Managed accounts continue to reshape the way financial advice is delivered in Australia. What began as a specialist portfolio implementation tool has evolved into a core operating framework for many advice practices—supporting better client outcomes, stronger governance and more scalable business models.
The State Street/Investment Trends 2026 Managed Accounts Report provides one of the most comprehensive views of this evolution. Based on insights from over a thousand Australian financial advisers, this article highlights what the latest research reveals about how managed accounts are being used today, what is driving adoption, and how adviser expectations are changing as the market matures.
Managed accounts have moved decisively from growth into acceleration. Adviser use has reached a record high, with more than 60% of advisers now actively using managed accounts, and a further cohort considering adoption. Importantly, growth is no longer driven solely by new users entering the market. Existing users are allocating materially more of their clients’ portfolios to managed accounts, creating a powerful momentum effect as these solutions become increasingly embedded in advice delivery.
Conviction among advisers continues to deepen. Nearly three quarters of advisers who use managed accounts now position them as the core portfolio solution, rather than a satellite allocation, with the majority of new client flows being directed into managed account structures. This shift reflects confidence in their ability to deliver consistent outcomes, aligned asset allocations and disciplined portfolio management across market cycles.

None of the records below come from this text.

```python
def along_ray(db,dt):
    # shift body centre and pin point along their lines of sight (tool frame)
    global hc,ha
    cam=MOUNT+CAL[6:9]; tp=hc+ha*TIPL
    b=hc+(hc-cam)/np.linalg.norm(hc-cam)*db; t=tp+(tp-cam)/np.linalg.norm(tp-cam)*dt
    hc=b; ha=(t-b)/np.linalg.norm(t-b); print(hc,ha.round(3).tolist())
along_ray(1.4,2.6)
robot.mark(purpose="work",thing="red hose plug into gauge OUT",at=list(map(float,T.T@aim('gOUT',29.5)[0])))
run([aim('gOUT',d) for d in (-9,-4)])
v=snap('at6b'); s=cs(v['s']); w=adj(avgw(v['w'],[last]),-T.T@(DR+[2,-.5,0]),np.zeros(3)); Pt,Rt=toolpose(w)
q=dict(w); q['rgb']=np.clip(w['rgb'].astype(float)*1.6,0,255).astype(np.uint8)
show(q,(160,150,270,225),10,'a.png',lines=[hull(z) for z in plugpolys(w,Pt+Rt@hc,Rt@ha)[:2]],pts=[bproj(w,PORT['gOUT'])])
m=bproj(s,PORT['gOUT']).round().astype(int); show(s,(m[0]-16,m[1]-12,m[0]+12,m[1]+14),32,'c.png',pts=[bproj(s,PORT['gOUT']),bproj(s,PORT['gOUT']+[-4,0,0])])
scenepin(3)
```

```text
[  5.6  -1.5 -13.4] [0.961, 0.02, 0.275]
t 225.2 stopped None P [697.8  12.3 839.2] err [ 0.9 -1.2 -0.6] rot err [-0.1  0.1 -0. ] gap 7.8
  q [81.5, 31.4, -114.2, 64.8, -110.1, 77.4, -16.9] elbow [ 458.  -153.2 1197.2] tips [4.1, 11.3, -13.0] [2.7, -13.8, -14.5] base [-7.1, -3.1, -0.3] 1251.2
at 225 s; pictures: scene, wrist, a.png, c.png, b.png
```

The result has been rapid growth in assets. Managed account funds under management have reached approximately $292 billion by the end of 20251, with the market expected to grow to around $400 billion by the end of 2027. Taken together, these trends highlight a clear structural change: managed accounts are no longer an overlay to advice—they are increasingly the central framework for portfolio construction and implementation.
One of the most striking findings from the report is the behavioural impact of managed accounts on investors. Advisers consistently report that clients invested through managed accounts are more confident, more disciplined, and less likely to make impulsive portfolio changes during periods of market volatility, compared with those using traditional portfolio structures.

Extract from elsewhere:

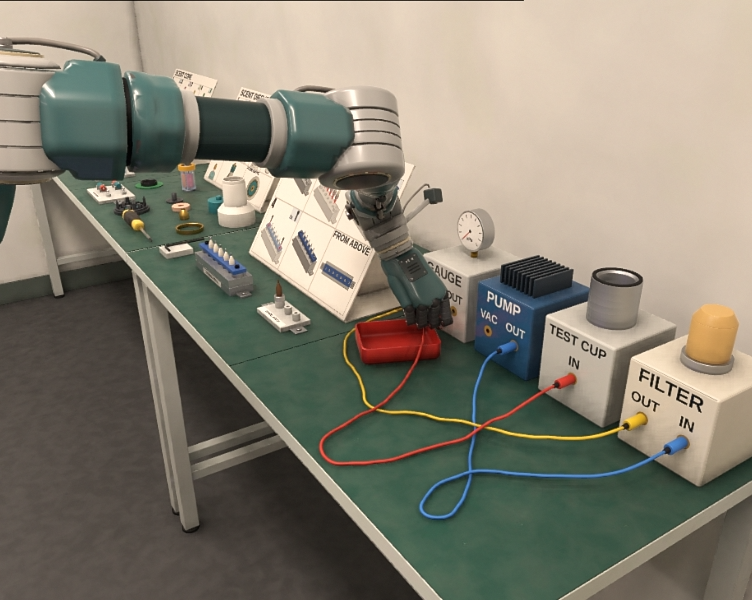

In an environment marked by geopolitical uncertainty and persistent inflation pressures, this behavioural advantage has become an increasingly important part of the value proposition—helping advisers maintain investment discipline, reinforce trust in the advice process, and keep clients focused on long‑term objectives rather than short‑term market noise.
Managed accounts are most commonly used for long‑term investors, with advisers typically recommending them to clients with extended investment horizons. The research shows that more than half of advisers use managed accounts for clients investing for six years or longer, with the average intended investment horizon around 7½ years—effectively a full market cycle. This supports their positioning as a strategic, all‑weather portfolio solution, rather than a tactical allocation tool.
This long‑term focus is reflected in portfolio construction. Around 73% of advisers now use managed accounts as the core portfolio solution, and in 2026 the average proportion of core investments allocated to managed accounts increased to approximately 66%, with a growing share of advisers allocating 70% or more of the core portfolio to these structures. Strategic asset allocation remains the dominant foundation, underpinned by disciplined rebalancing, although tactical and dynamic strategies continue to gain ground as advisers seek greater flexibility within a robust, governance‑led framework.
Implementation choices further highlight the maturing role of managed accounts in advice delivery. Separately Managed Accounts (SMAs) remain the dominant structure, with close to nine in ten advisers implementing managed accounts via SMAs, reflecting their scalability, platform integration and operational simplicity. At the same time, use of Managed Discretionary Accounts (MDAs) is increasing, particularly among larger, more profitable practices with more developed governance frameworks, indicating selective uptake rather than a broad shift away from SMAs. In terms of model design, off‑the‑shelf solutions continue to dominate, with around two‑thirds of advisers relying on pre‑built models, often with minor customisation, to support consistency and ease of oversight.
As markets become more complex and client needs more diverse, the focus shifts from simply generating ideas to how portfolios are implemented and managed over time. A disciplined, repeatable approach to portfolio construction—combined with professional oversight—can help advisers deliver greater consistency while reducing operational burden.
State Street offers a range of model portfolios, drawing on our global investment expertise and implemented through a managed account structure that State Street manages, helping advisers translate investment thinking into outcomes across different client objectives.